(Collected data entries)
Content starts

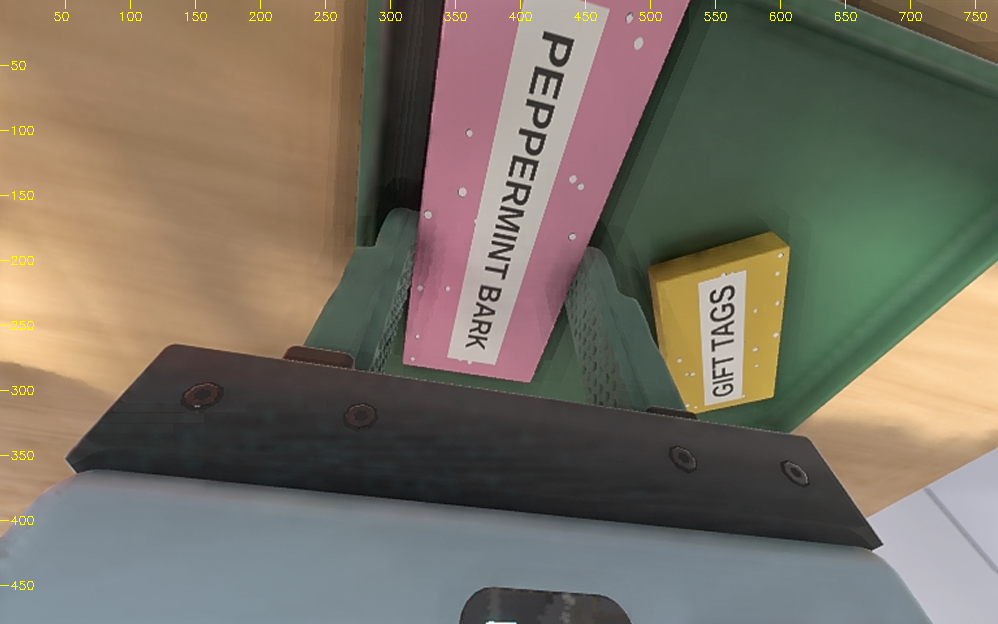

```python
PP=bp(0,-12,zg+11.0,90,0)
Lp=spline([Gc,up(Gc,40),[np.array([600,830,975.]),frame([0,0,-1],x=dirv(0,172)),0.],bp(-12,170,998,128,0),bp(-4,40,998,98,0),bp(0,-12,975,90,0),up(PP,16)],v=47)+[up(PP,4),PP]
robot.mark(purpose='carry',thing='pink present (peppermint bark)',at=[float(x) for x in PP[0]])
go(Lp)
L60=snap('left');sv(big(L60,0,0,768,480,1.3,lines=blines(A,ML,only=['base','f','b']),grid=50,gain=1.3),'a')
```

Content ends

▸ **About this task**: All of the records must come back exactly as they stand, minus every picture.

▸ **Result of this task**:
```python
PP=bp(0,-12,zg+11.0,90,0)
Lp=spline([Gc,up(Gc,40),[np.array([600,830,975.]),frame([0,0,-1],x=dirv(0,172)),0.],bp(-12,170,998,128,0),bp(-4,40,998,98,0),bp(0,-12,975,90,0),up(PP,16)],v=47)+[up(PP,4),PP]
robot.mark(purpose='carry',thing='pink present (peppermint bark)',at=[float(x) for x in PP[0]])
go(Lp)
L60=snap('left');sv(big(L60,0,0,768,480,1.3,lines=blines(A,ML,only=['base','f','b']),grid=50,gain=1.3),'a')
```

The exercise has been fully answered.